2012.05/08 [Tue]
西尾維新『不気味で素朴な囲われたきみとぼくの壊れた世界』
![]() | 不気味で素朴な囲われたきみとぼくの壊れた世界 (講談社ノベルス) 西尾 維新 TAGRO 講談社 2008-12-05 売り上げランキング : 26356 Amazonで詳しく見る by G-Tools |
★★☆☆☆
一、教師は聖職者である――ゆえに、人間であってはならない
平和だったはずの私立千載女学園で、不可思議かつ不可解な殺人事件が起こる。そしてそこに勤務していたのは、こともあろうか倫理教師となったあの串中弔士。病院坂迷路を巻き込んだ事件から14年。探偵ごっこの犯人捜しが再び始動。犯人は一体!?
「『きみとぼく』本格ミステリ」第4作。
これは酷かった。何がしたいのかわからない。西尾維新の著作の中では『偽物語』、『難民探偵』に並んでワースト3といって良いほどに出来が悪いです。

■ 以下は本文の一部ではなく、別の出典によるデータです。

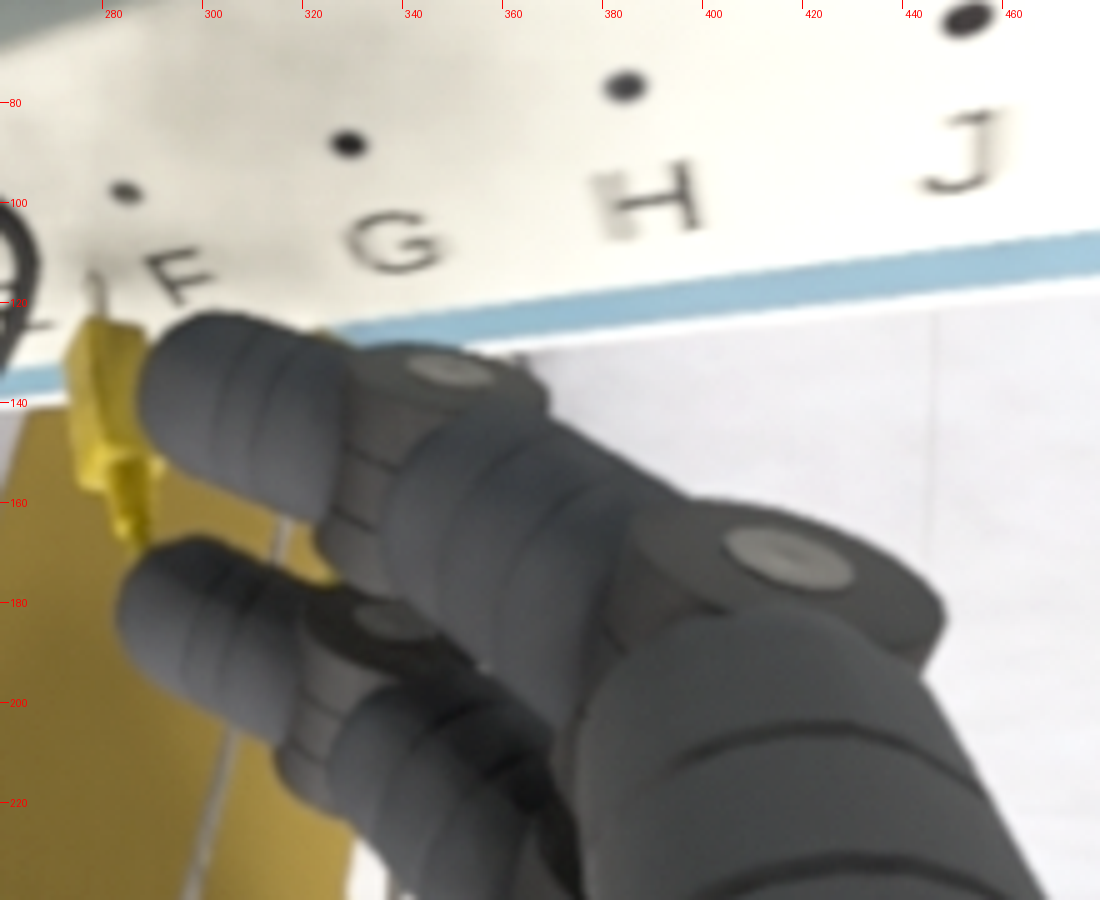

シリーズ第4弾となる今作は『不気味で素朴な囲われた世界』の串中弔士サイドの続編として、教師となった弔士と病院坂迷路の“バックアップ”が千載女学園教師連続殺害事件に挑みます。
しかし、これがミステリではないんですね。少なくとも本格ではない。何故なら、本作には解くべき謎が存在しないのです。
たとえばオビにも書かれているように、一連の殺人事件は見立てとして行われているのですが、それをオビで明かしている時点で既に隠されているわけではないし、作中で何の伏線もなく唐突に「七不思議の見立てが云々かんぬん~」と傍点を振ってきたところには唖然としました。

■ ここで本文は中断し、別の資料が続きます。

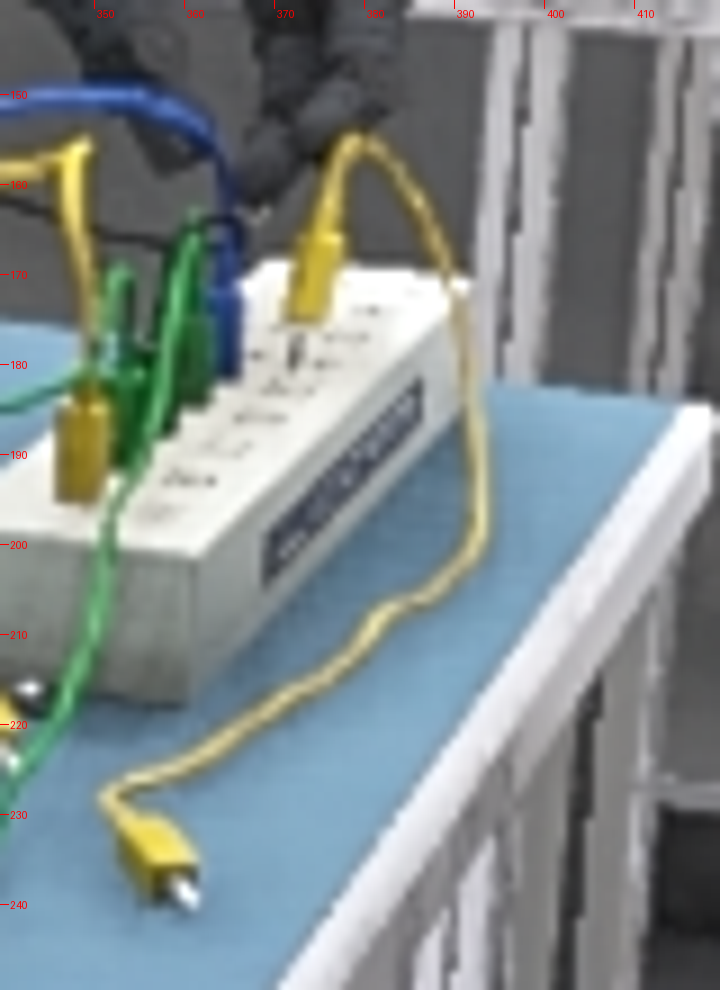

そもそも謎にするつもりがないのなら情報を開示するタイミングが遅すぎます。謎にするつもりならば、言わずもがなきちんと伏線を張らなくては意味がない。後出しも良いところです。
犯人についても具体的な言及があるわけでもなく、言ってしまえば任意の誰かで済ませてしまいます。フーダニットでもハウダニットでもホワイダニットでもなく、まるで素人の書いたミステリ風小説を読まされているかのよう。仮にもミステリ畑からデビューした作家が、こんななんちゃって作品を書いちゃダメでしょう。

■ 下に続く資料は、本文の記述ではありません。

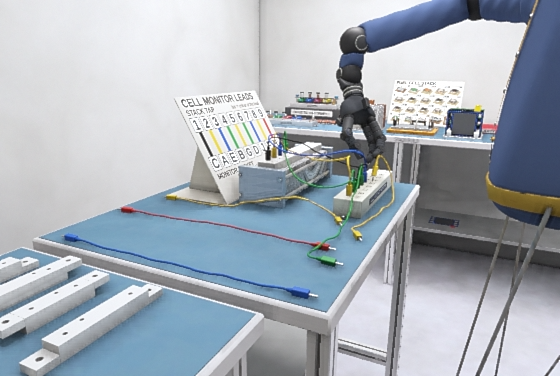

なんでもかんでも某トリックを仕込んでおけば万事オーケーだと思っているのだとしたら、ちょっと読者をナメすぎています。「化物語」のシリーズにも言えることですが、速筆は結構だけれど、もう少し内容を練ってから出版すべきで、この時期(2008~2009年)の西尾作品は質より量の暗黒期といえるほどに質が低いです。